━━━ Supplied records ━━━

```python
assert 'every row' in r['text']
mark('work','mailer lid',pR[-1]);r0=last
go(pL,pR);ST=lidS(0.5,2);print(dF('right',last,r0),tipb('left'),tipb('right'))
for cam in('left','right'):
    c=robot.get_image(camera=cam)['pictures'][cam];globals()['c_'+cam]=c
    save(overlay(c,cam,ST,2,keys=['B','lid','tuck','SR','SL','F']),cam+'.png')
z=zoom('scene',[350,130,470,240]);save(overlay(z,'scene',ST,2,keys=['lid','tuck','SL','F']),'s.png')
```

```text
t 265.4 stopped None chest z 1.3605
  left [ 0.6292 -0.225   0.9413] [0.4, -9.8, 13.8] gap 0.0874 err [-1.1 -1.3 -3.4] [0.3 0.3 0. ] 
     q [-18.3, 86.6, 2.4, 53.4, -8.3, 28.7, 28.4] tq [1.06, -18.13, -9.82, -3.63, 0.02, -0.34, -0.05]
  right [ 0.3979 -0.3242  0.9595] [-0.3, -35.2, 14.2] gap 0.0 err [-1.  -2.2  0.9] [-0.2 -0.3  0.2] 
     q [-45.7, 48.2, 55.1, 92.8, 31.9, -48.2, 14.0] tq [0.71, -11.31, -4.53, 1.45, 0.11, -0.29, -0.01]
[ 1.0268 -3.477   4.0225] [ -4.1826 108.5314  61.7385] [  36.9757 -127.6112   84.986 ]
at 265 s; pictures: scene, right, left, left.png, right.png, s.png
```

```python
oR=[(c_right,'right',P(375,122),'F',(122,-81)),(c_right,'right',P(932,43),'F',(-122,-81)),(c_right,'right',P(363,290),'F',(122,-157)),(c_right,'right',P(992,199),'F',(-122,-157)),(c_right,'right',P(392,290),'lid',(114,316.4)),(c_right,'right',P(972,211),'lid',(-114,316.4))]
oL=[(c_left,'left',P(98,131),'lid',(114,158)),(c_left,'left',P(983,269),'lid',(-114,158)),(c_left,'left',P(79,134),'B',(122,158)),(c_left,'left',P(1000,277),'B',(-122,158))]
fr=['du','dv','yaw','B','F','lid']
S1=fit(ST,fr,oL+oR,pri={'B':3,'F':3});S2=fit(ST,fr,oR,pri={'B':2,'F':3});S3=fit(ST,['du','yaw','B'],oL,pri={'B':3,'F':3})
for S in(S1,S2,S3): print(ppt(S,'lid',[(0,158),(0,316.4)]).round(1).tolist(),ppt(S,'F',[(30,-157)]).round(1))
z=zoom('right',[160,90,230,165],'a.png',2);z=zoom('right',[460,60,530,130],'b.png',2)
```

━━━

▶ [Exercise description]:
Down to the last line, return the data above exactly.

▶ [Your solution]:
```python
assert 'every row' in r['text']
mark('work','mailer lid',pR[-1]);r0=last
go(pL,pR);ST=lidS(0.5,2);print(dF('right',last,r0),tipb('left'),tipb('right'))
for cam in('left','right'):
    c=robot.get_image(camera=cam)['pictures'][cam];globals()['c_'+cam]=c
    save(overlay(c,cam,ST,2,keys=['B','lid','tuck','SR','SL','F']),cam+'.png')
z=zoom('scene',[350,130,470,240]);save(overlay(z,'scene',ST,2,keys=['lid','tuck','SL','F']),'s.png')
```

```text
t 265.4 stopped None chest z 1.3605
  left [ 0.6292 -0.225   0.9413] [0.4, -9.8, 13.8] gap 0.0874 err [-1.1 -1.3 -3.4] [0.3 0.3 0. ] 
     q [-18.3, 86.6, 2.4, 53.4, -8.3, 28.7, 28.4] tq [1.06, -18.13, -9.82, -3.63, 0.02, -0.34, -0.05]
  right [ 0.3979 -0.3242  0.9595] [-0.3, -35.2, 14.2] gap 0.0 err [-1.  -2.2  0.9] [-0.2 -0.3  0.2] 
     q [-45.7, 48.2, 55.1, 92.8, 31.9, -48.2, 14.0] tq [0.71, -11.31, -4.53, 1.45, 0.11, -0.29, -0.01]
[ 1.0268 -3.477   4.0225] [ -4.1826 108.5314  61.7385] [  36.9757 -127.6112   84.986 ]
at 265 s; pictures: scene, right, left, left.png, right.png, s.png
```

```python
oR=[(c_right,'right',P(375,122),'F',(122,-81)),(c_right,'right',P(932,43),'F',(-122,-81)),(c_right,'right',P(363,290),'F',(122,-157)),(c_right,'right',P(992,199),'F',(-122,-157)),(c_right,'right',P(392,290),'lid',(114,316.4)),(c_right,'right',P(972,211),'lid',(-114,316.4))]
oL=[(c_left,'left',P(98,131),'lid',(114,158)),(c_left,'left',P(983,269),'lid',(-114,158)),(c_left,'left',P(79,134),'B',(122,158)),(c_left,'left',P(1000,277),'B',(-122,158))]
fr=['du','dv','yaw','B','F','lid']
S1=fit(ST,fr,oL+oR,pri={'B':3,'F':3});S2=fit(ST,fr,oR,pri={'B':2,'F':3});S3=fit(ST,['du','yaw','B'],oL,pri={'B':3,'F':3})
for S in(S1,S2,S3): print(ppt(S,'lid',[(0,158),(0,316.4)]).round(1).tolist(),ppt(S,'F',[(30,-157)]).round(1))
z=zoom('right',[160,90,230,165],'a.png',2);z=zoom('right',[460,60,530,130],'b.png',2)
```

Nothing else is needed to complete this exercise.